Müller is a hard worker. He might not be the born self-promoter though. This is a weakness, but also something that makes him more likable to some. But the SPD keeps on drowning. According to polls, it is at its lowest point since the Federal Republic of Germany was founded in 1949.
Giffey to Change Course
Today’s federal Family Minister Franziska Giffey is supposed to be Müller’s successor. With Raed Saleh, the SPD’s floor leader at the House, she wants to change course. Giffey is a favored politician and she is not new to Berlin, but she does have an issue with an alleged dissertation scandal she cannot get rid of.

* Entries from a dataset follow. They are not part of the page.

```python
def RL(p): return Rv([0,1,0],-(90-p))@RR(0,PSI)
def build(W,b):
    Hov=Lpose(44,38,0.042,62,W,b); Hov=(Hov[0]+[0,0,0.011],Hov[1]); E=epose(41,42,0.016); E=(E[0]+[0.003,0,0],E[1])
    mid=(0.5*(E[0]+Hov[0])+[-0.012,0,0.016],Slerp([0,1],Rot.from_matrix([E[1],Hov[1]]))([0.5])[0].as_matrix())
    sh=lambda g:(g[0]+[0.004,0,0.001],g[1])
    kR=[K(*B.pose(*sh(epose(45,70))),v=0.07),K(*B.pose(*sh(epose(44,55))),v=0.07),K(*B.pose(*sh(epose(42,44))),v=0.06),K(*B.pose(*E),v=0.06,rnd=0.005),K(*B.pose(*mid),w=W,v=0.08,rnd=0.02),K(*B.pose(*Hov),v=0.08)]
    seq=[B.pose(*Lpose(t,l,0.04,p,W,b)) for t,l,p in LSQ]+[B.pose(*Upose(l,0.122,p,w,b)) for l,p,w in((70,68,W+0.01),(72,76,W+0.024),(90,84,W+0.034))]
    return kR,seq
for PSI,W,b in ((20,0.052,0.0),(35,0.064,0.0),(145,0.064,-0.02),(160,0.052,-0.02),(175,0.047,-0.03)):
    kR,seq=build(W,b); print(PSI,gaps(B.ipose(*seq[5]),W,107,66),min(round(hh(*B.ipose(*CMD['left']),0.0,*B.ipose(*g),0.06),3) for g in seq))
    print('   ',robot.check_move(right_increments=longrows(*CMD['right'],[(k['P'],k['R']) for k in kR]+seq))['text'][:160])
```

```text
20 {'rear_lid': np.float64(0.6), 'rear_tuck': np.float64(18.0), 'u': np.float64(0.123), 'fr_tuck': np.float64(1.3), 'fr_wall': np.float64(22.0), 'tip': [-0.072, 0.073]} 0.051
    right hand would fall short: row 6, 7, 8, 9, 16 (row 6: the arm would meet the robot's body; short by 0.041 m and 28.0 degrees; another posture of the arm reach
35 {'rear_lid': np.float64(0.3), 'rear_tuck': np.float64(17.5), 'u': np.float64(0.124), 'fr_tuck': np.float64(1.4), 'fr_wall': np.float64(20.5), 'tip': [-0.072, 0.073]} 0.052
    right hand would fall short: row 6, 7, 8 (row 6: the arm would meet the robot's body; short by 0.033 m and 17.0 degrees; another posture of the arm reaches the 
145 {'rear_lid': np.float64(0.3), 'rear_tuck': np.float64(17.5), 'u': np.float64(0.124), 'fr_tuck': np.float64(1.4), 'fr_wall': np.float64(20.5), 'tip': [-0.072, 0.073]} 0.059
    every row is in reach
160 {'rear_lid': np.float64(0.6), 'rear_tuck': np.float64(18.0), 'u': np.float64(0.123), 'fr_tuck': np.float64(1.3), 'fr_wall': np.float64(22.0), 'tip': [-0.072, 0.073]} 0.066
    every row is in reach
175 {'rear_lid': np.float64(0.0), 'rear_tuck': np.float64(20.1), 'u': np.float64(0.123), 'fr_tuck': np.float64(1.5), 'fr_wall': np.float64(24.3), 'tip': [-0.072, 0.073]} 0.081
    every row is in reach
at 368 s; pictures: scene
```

On the other hand, she is an extrovert, as opposed to Müller. And she qualified for local Berlin politics years ago, when she was a councilwoman and district mayor in Neukölln for several years. In 2018, duty called elsewhere in Berlin, when they wanted her for the Family Ministry. Her experience in federal politics will not hurt her in Berlin, but she will have to defeat both the Greens and the CDU if she wants to become Governing Mayor.
The Star with the Earring
The left-wing ‘Die Linke’ intends to send Culture Senator Klaus Lederer into the 2021 race. Something would be wrong there if they did not, because Lederer is one of the most popular politicians in the city. During the ongoing Corona pandemic, he has been a convincing crisis manager from the perspective of many. The fact that the man with the 1980s earring has angered far-left-wingers in his own party does not seem to hurt him at all.
For the liberal FDP, Sebastian Czaja was the main candidate last time around. The party’s floor leader at the House of Representatives wants to do it again in 2021. The FDP’s recent campaign against the upcoming closure of Berlin’s Tegel Airport will supposedly be dumped. Czaja intends to concentrate on the economy, for instance by calling for an improvement of the investment climate.
For the extremist right-wing AfD, Georg Pazderski will likely be the main candidate. His goal is to co-govern Berlin. This should be rather difficult because none of the other parties are ready to even talk to the AfD.
There is one thing all main candidates have in common: They still have to be confirmed by their parties.